Friday, 25 May 2012

Sunlight Through Shutters

When we woke, it felt like we were waking from some strange, shared dream, stretched out to span six months and eclipsed by waking. Our bodies, sliced open by thin lines of sun, sluicing through the shutters. From our sun-cuts, we bled magnesium light. Our tessellations changed and shifted, kaleidoscopic forms in brown and gold, peach and white. Dark fever dreams dissolved like salt in the morning's purity. Our wholeness. The sound of our hearts like ticking clocks. The beauty of it pained me. Leaving the bed, my bones were heavy magnets pulling back. My stomach, an anchor sinking in a sad salt-water sea.

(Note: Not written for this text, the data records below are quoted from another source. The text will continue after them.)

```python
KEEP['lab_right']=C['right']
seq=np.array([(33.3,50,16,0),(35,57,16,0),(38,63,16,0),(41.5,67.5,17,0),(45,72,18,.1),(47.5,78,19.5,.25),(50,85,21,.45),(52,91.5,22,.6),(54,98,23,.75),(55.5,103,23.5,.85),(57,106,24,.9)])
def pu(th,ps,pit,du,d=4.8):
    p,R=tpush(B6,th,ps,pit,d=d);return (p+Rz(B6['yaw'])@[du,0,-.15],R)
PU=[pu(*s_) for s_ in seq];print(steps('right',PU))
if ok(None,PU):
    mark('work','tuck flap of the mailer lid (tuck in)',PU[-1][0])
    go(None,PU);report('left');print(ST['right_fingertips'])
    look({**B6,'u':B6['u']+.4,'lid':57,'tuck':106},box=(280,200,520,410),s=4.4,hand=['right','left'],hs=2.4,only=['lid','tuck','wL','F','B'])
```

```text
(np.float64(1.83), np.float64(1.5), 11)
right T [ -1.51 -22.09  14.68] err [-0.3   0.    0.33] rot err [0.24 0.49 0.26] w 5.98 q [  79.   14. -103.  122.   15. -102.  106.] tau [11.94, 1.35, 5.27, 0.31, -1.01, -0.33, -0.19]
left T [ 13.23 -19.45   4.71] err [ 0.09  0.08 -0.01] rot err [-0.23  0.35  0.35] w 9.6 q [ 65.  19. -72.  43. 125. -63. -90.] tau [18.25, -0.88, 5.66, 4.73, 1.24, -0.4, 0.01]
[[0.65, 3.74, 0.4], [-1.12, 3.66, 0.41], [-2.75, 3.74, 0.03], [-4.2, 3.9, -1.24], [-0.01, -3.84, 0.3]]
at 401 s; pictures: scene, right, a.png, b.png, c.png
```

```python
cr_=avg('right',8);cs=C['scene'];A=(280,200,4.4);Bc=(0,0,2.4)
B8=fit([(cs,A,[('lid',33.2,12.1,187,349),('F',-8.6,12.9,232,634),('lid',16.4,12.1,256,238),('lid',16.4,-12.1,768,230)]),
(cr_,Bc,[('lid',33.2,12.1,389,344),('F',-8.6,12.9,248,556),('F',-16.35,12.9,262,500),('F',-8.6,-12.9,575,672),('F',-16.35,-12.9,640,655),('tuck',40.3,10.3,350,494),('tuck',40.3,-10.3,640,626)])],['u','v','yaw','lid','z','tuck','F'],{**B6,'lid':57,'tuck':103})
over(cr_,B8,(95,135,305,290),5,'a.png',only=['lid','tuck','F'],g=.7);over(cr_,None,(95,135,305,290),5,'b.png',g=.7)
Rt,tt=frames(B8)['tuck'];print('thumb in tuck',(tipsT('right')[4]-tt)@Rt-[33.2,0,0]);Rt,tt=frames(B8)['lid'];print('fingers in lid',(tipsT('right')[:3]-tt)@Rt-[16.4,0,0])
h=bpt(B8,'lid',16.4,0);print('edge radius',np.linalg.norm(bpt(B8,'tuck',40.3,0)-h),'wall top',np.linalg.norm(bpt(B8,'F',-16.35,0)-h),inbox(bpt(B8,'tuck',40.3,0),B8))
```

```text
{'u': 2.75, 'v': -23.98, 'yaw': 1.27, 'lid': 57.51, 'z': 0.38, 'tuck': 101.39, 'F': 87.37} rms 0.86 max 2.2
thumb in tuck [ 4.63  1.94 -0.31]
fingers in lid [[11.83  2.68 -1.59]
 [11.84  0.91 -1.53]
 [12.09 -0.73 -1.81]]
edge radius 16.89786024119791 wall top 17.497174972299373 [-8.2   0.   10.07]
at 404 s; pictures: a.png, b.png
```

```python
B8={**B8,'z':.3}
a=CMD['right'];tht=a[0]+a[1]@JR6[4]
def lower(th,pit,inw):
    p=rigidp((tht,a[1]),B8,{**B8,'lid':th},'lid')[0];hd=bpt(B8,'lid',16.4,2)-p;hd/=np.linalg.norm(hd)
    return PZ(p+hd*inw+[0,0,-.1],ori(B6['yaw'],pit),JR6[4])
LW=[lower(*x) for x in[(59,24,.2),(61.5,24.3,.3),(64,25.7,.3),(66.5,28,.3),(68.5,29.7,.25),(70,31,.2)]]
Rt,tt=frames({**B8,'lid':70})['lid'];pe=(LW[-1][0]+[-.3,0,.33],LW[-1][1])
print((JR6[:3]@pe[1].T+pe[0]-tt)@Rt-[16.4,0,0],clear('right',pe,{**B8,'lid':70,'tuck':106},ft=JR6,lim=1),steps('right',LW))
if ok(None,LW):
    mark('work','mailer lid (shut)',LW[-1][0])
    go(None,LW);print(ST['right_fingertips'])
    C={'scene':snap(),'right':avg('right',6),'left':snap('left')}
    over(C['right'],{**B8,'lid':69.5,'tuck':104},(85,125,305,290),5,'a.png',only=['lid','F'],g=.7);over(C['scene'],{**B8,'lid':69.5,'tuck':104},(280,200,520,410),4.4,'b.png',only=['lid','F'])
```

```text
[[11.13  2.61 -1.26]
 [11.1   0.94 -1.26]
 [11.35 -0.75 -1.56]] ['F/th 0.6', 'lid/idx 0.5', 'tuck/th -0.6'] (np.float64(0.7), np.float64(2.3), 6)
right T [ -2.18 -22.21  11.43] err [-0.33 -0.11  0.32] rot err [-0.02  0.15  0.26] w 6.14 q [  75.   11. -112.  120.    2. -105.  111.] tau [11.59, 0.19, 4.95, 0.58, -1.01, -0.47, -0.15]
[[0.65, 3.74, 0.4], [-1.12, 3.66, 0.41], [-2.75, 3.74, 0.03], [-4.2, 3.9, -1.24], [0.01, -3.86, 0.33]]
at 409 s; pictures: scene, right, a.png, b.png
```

You drove me to a hilltop and we lay there like effigies, sun stricken, pale bodies burning in the bright, slow-burning flame of the moment.

You drove me to a lake and we jumped in and the cold was such a shock. Like waking from a dream. Like finding yourself suddenly alone. Our limbs yellow-green beneath the surface. Our faces above it, shocked and lost, water streaming down our cheeks. How could we bear such shock. Such loss.

The sun warmed and dried us. And it burnt us, too. Burnt you into me. Burnt you into the back of my eyes like a camera flash. Like sunlight through shutters. Never leave me. Never, ever leave me. 

But after a few minutes the flash will fade, and be gone.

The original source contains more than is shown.